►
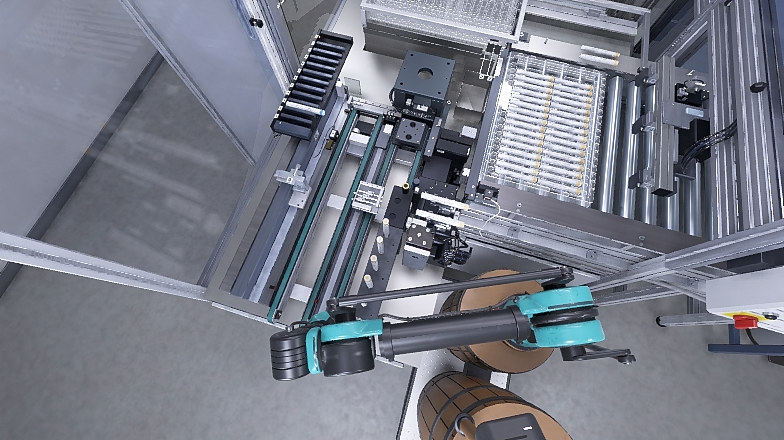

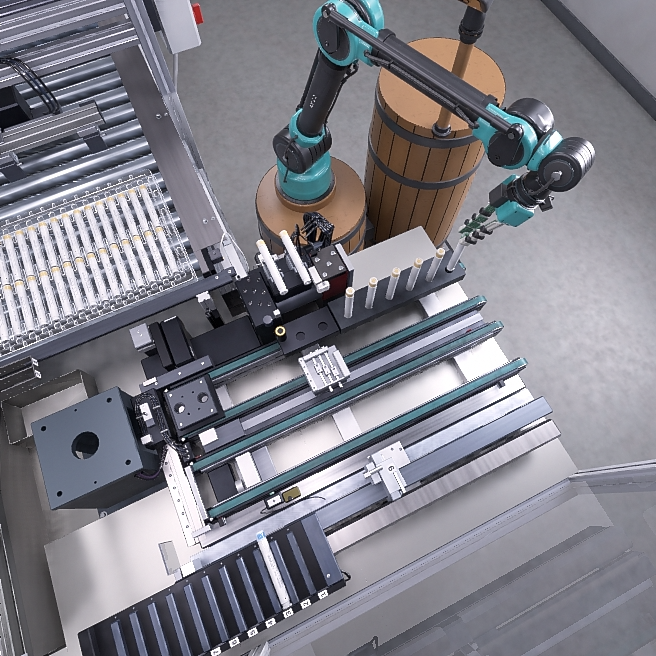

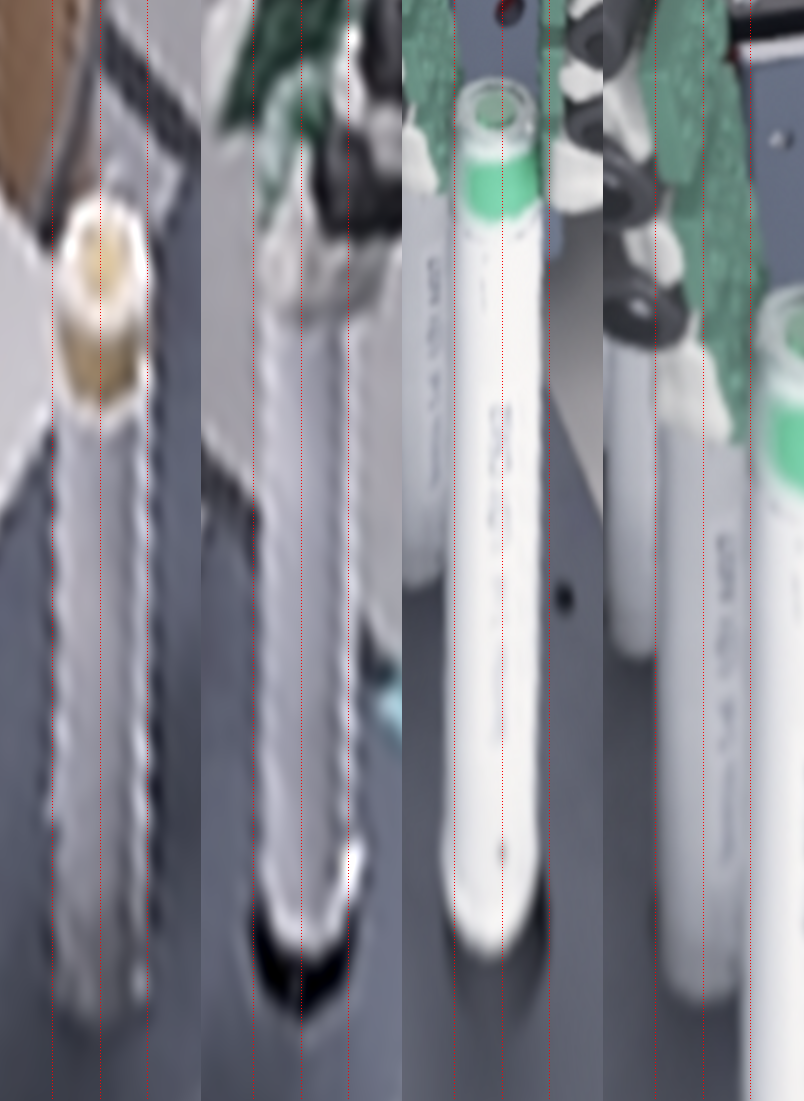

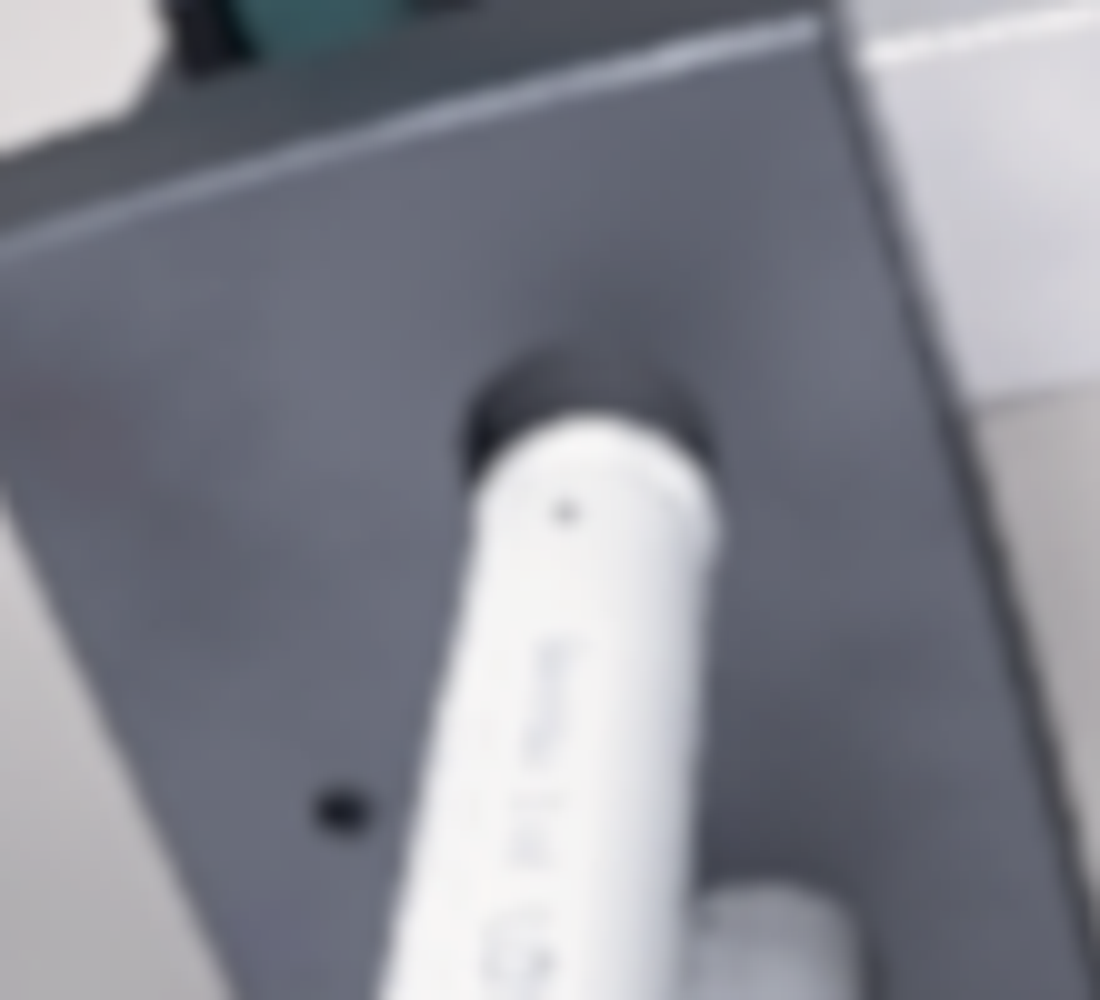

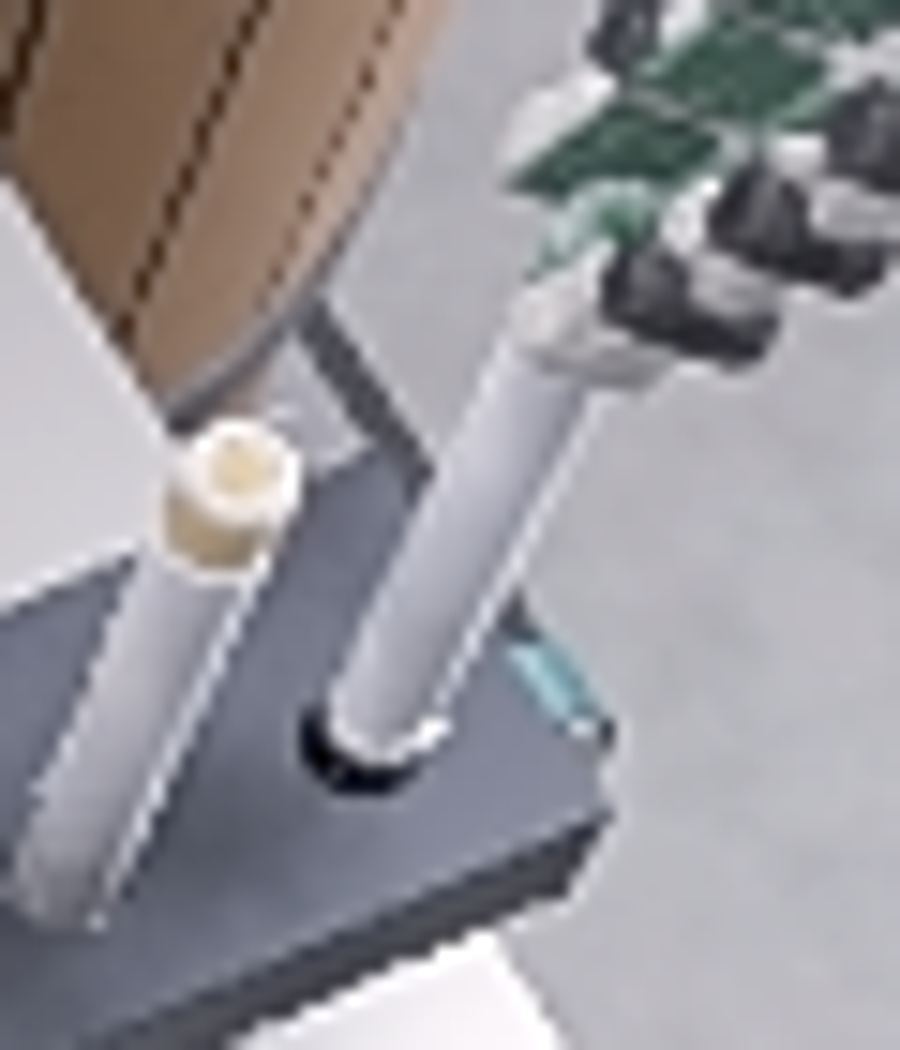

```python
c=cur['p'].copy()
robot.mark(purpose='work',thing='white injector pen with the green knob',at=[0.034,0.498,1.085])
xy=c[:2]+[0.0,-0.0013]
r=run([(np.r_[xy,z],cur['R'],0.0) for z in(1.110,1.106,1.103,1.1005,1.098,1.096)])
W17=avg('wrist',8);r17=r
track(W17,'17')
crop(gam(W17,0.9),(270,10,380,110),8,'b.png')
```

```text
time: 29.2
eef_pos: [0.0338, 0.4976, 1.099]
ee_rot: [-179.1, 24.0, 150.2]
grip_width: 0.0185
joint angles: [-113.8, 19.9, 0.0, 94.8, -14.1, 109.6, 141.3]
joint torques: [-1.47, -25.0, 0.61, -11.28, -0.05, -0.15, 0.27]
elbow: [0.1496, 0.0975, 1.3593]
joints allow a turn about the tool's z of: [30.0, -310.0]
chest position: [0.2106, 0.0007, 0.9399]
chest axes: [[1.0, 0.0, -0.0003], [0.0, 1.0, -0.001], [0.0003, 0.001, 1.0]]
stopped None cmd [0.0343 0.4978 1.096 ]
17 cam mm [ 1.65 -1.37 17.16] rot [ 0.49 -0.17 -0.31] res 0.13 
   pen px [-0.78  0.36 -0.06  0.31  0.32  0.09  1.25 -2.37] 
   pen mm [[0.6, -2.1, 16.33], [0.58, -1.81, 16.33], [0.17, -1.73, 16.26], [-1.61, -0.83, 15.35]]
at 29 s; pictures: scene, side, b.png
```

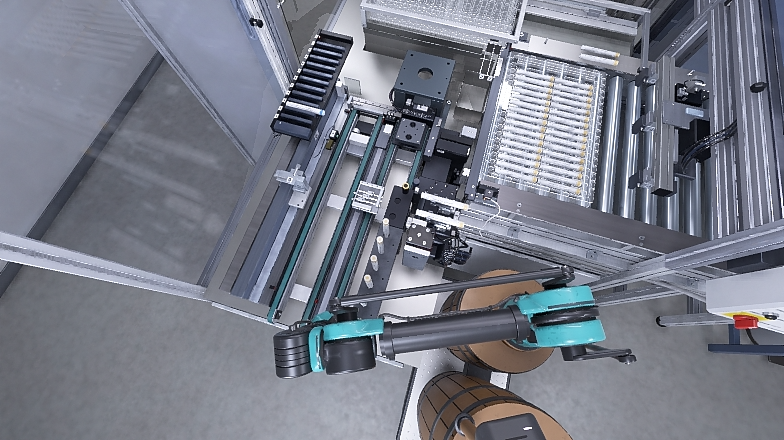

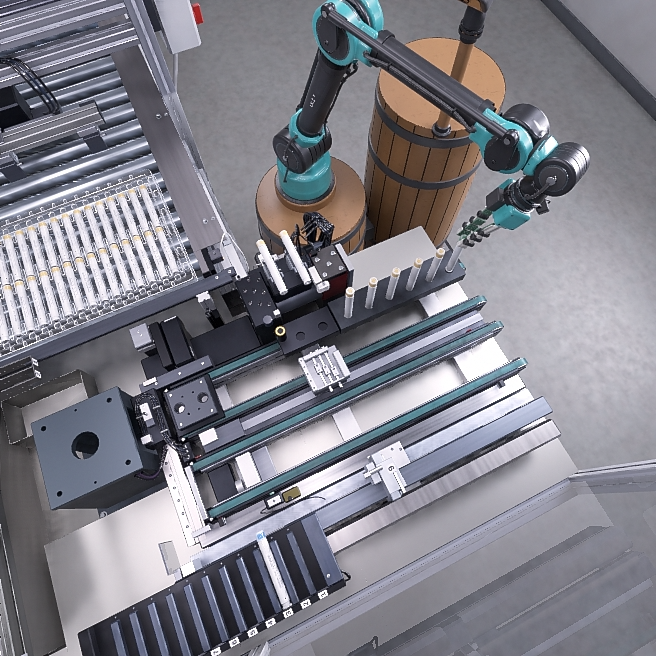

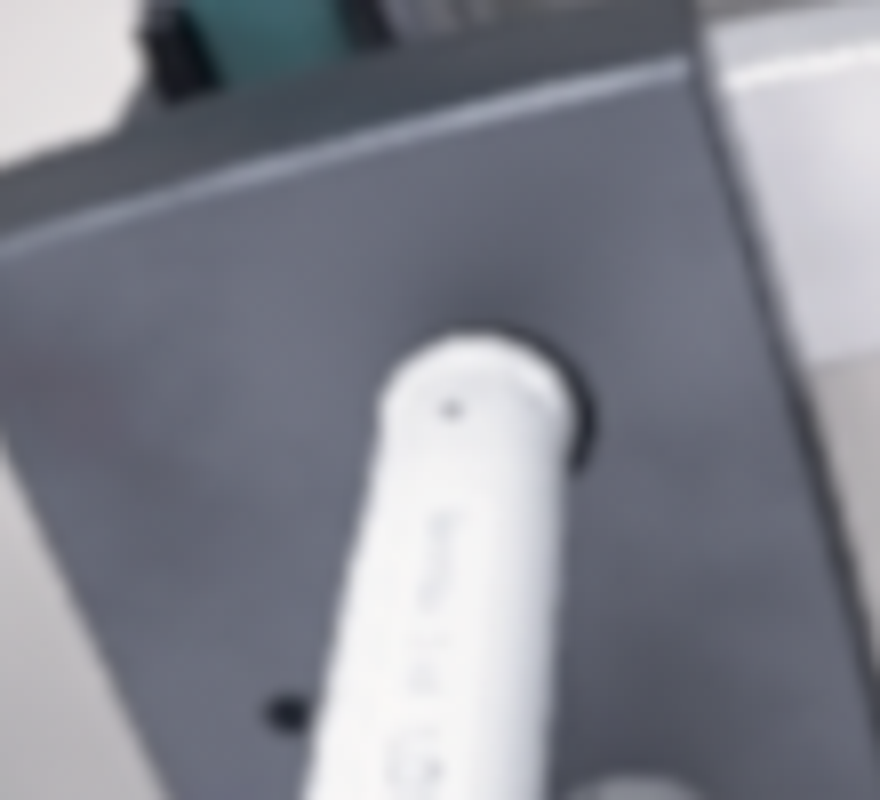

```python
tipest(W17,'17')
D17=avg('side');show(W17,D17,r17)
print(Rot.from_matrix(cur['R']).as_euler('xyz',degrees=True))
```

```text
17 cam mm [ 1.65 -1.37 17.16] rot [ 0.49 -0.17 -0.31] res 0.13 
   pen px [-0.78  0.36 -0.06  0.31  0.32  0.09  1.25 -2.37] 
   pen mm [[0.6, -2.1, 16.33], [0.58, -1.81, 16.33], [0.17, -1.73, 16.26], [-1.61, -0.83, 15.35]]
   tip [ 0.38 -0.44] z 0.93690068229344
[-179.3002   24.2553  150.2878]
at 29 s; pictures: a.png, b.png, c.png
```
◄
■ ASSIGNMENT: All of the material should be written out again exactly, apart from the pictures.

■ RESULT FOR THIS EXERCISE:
```python
c=cur['p'].copy()
robot.mark(purpose='work',thing='white injector pen with the green knob',at=[0.034,0.498,1.085])
xy=c[:2]+[0.0,-0.0013]
r=run([(np.r_[xy,z],cur['R'],0.0) for z in(1.110,1.106,1.103,1.1005,1.098,1.096)])
W17=avg('wrist',8);r17=r
track(W17,'17')
crop(gam(W17,0.9),(270,10,380,110),8,'b.png')
```

```text
time: 29.2
eef_pos: [0.0338, 0.4976, 1.099]
ee_rot: [-179.1, 24.0, 150.2]
grip_width: 0.0185
joint angles: [-113.8, 19.9, 0.0, 94.8, -14.1, 109.6, 141.3]
joint torques: [-1.47, -25.0, 0.61, -11.28, -0.05, -0.15, 0.27]
elbow: [0.1496, 0.0975, 1.3593]
joints allow a turn about the tool's z of: [30.0, -310.0]
chest position: [0.2106, 0.0007, 0.9399]
chest axes: [[1.0, 0.0, -0.0003], [0.0, 1.0, -0.001], [0.0003, 0.001, 1.0]]
stopped None cmd [0.0343 0.4978 1.096 ]
17 cam mm [ 1.65 -1.37 17.16] rot [ 0.49 -0.17 -0.31] res 0.13 
   pen px [-0.78  0.36 -0.06  0.31  0.32  0.09  1.25 -2.37] 
   pen mm [[0.6, -2.1, 16.33], [0.58, -1.81, 16.33], [0.17, -1.73, 16.26], [-1.61, -0.83, 15.35]]
at 29 s; pictures: scene, side, b.png
```




```python
tipest(W17,'17')
D17=avg('side');show(W17,D17,r17)
print(Rot.from_matrix(cur['R']).as_euler('xyz',degrees=True))
```

```text
17 cam mm [ 1.65 -1.37 17.16] rot [ 0.49 -0.17 -0.31] res 0.13 
   pen px [-0.78  0.36 -0.06  0.31  0.32  0.09  1.25 -2.37] 
   pen mm [[0.6, -2.1, 16.33], [0.58, -1.81, 16.33], [0.17, -1.73, 16.26], [-1.61, -0.83, 15.35]]
   tip [ 0.38 -0.44] z 0.93690068229344
[-179.3002   24.2553  150.2878]
at 29 s; pictures: a.png, b.png, c.png
```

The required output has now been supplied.